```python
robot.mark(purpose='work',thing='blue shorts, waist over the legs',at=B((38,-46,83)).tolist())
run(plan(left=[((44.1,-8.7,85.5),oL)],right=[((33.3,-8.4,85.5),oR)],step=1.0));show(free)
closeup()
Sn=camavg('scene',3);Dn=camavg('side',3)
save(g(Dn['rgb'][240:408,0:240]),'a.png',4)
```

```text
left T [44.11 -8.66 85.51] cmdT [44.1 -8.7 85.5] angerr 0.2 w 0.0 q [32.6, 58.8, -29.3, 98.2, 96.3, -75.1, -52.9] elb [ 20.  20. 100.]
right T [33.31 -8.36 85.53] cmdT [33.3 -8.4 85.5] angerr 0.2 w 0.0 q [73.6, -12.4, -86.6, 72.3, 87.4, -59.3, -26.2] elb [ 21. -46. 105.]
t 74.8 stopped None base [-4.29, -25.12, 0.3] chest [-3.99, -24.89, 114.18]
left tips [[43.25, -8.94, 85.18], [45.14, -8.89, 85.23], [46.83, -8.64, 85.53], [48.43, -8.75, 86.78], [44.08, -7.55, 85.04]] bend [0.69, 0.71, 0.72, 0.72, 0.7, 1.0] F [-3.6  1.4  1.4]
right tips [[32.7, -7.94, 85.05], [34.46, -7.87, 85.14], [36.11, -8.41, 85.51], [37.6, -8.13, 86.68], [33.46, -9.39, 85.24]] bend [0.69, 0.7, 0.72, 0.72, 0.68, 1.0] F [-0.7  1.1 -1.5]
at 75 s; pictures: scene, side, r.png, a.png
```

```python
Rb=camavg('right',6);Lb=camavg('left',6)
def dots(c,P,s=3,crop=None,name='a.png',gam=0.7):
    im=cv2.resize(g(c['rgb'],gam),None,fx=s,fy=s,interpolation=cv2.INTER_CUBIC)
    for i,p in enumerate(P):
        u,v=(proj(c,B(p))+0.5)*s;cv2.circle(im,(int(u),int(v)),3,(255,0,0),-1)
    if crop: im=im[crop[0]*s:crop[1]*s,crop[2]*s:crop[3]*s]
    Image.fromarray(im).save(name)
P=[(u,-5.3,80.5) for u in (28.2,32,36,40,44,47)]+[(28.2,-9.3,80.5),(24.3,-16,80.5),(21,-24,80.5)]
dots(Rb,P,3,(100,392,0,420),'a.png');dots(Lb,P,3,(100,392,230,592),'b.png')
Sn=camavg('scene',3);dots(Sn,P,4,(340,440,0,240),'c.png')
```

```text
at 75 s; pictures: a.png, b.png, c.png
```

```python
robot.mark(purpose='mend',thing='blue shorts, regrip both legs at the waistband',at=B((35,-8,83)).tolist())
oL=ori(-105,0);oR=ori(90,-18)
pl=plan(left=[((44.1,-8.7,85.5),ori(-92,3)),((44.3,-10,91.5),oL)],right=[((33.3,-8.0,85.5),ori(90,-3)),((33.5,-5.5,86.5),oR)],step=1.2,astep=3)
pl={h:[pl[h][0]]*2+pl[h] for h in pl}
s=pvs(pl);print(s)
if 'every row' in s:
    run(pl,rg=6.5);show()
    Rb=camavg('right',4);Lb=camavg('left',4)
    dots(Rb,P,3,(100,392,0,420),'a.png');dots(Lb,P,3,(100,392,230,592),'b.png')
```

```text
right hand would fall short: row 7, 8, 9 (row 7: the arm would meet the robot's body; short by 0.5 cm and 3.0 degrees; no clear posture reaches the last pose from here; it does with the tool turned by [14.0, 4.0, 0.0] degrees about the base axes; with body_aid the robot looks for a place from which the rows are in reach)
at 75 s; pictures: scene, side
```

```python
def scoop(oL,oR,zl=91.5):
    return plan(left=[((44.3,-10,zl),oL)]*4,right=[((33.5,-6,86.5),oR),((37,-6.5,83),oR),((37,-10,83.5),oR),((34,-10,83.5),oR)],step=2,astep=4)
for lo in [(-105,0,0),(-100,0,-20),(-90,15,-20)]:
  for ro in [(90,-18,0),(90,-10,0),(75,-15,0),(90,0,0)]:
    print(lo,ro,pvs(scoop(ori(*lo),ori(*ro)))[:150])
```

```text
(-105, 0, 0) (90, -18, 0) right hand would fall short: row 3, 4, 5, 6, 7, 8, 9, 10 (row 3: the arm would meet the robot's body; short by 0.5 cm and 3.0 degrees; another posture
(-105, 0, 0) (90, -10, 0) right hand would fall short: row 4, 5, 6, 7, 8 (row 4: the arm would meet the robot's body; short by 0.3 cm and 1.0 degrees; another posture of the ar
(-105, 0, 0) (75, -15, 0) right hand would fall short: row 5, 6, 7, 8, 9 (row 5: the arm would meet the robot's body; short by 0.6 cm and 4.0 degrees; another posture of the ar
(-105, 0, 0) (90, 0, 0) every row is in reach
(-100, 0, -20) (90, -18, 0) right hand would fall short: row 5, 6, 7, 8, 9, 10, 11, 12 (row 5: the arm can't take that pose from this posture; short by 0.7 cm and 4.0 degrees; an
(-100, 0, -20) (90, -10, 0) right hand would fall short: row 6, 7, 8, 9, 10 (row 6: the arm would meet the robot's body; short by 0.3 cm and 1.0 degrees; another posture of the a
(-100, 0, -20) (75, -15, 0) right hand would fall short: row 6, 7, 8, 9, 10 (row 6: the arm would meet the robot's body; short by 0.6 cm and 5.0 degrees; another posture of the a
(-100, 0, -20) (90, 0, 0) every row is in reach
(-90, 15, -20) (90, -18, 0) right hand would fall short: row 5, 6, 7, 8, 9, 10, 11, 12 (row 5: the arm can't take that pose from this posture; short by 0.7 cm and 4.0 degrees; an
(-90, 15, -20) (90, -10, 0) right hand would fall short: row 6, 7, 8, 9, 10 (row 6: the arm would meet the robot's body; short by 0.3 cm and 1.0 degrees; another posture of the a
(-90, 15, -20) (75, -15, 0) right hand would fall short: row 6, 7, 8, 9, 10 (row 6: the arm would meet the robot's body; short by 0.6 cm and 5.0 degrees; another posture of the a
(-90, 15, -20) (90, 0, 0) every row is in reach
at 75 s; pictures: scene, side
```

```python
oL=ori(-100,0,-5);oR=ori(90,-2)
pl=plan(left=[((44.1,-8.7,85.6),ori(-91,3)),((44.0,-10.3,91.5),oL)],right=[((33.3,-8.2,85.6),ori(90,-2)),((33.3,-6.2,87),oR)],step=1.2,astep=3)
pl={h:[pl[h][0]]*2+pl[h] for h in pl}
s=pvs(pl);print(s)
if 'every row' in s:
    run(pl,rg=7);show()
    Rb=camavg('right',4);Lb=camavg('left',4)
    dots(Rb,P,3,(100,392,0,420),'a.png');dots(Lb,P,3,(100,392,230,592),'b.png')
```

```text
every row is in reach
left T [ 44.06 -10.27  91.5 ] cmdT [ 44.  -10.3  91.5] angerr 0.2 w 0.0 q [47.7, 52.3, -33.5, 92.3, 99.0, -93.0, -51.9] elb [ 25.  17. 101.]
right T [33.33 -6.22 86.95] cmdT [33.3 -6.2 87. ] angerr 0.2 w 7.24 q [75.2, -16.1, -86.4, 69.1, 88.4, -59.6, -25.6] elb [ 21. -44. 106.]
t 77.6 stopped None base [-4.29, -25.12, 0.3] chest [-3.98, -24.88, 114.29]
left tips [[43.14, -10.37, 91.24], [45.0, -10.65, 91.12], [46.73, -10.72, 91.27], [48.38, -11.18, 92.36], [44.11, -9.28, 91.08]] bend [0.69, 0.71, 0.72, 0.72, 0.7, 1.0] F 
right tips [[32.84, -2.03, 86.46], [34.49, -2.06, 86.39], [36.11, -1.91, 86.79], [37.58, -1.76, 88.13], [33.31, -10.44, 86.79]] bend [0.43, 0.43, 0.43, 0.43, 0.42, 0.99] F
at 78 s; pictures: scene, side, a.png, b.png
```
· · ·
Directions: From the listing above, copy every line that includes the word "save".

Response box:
save(g(Dn['rgb'][240:408,0:240]),'a.png',4)
    Image.fromarray(im).save(name)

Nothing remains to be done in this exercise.